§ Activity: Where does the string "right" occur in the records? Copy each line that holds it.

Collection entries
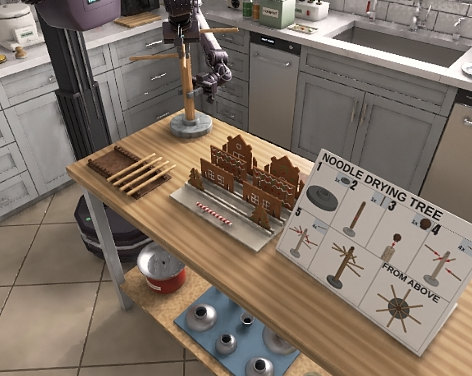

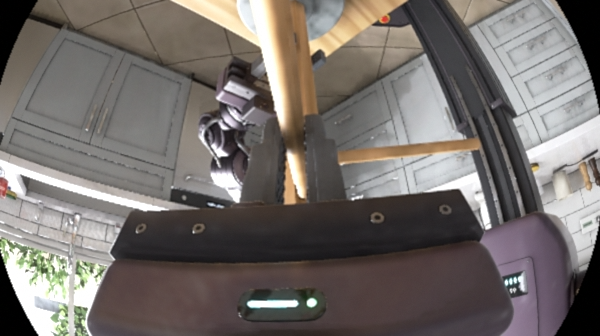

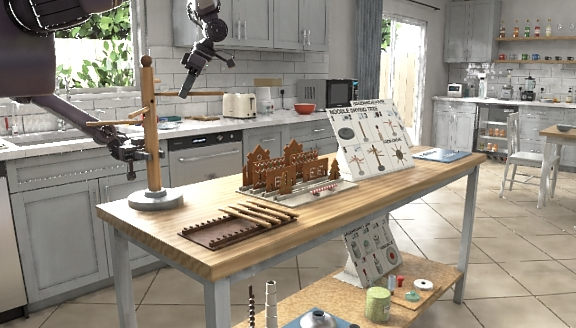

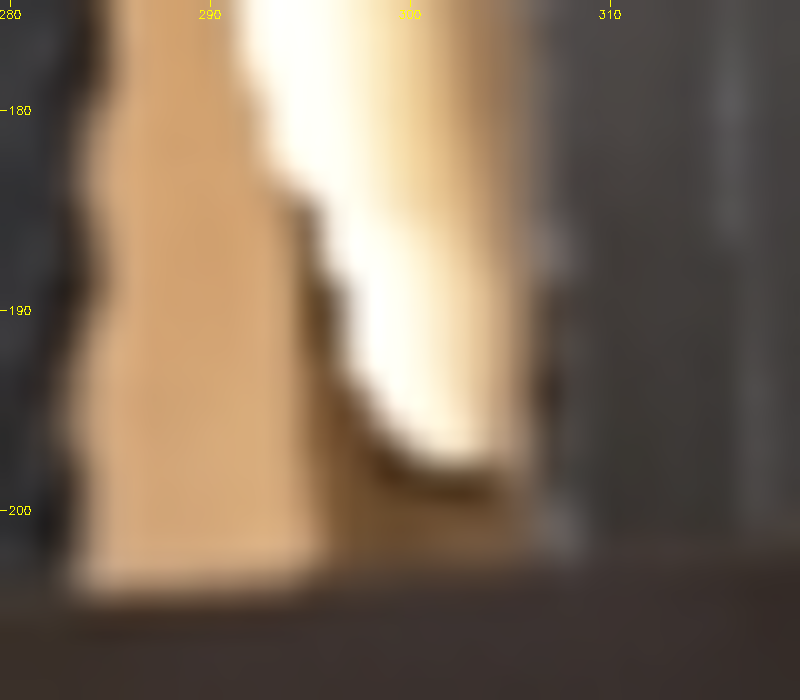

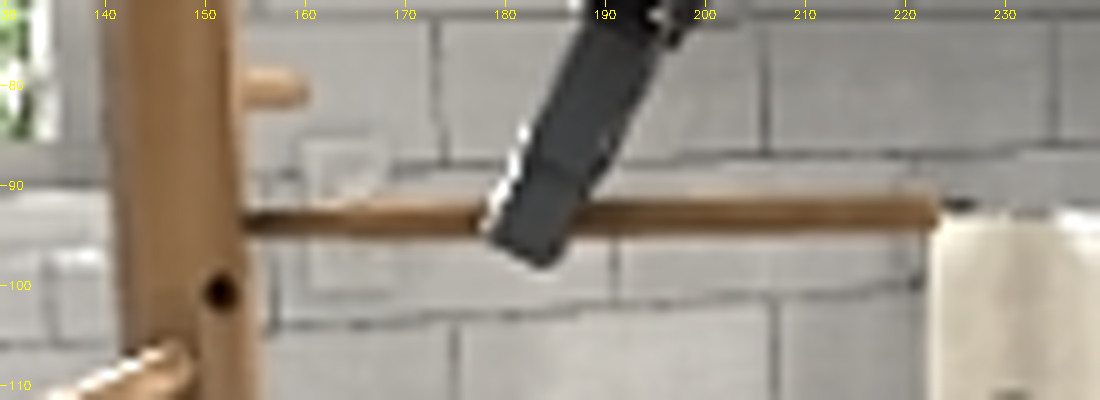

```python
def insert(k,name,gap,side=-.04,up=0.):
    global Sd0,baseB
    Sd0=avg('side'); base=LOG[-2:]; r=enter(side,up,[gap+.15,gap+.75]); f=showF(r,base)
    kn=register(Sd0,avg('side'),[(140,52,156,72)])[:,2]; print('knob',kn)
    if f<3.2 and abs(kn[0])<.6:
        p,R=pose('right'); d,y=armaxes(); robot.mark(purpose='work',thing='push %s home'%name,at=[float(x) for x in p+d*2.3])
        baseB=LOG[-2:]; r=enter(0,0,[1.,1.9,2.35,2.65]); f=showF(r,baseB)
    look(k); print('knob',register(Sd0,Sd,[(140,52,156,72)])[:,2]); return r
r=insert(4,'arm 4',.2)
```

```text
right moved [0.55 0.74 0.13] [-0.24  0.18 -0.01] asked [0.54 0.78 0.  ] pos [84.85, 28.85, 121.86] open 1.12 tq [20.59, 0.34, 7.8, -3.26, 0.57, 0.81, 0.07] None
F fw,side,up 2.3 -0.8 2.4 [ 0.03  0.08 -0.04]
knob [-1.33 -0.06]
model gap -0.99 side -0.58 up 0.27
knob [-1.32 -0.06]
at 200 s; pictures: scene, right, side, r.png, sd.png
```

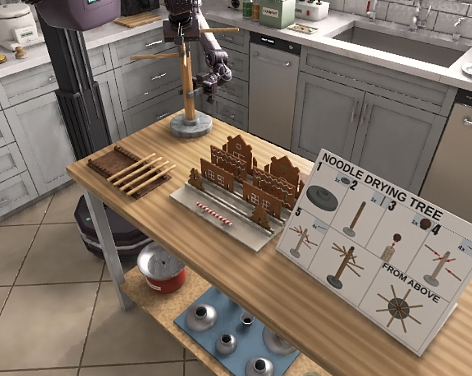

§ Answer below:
        p,R=pose('right'); d,y=armaxes(); robot.mark(purpose='work',thing='push %s home'%name,at=[float(x) for x in p+d*2.3])
right moved [0.55 0.74 0.13] [-0.24  0.18 -0.01] asked [0.54 0.78 0.  ] pos [84.85, 28.85, 121.86] open 1.12 tq [20.59, 0.34, 7.8, -3.26, 0.57, 0.81, 0.07] None
at 200 s; pictures: scene, right, side, r.png, sd.png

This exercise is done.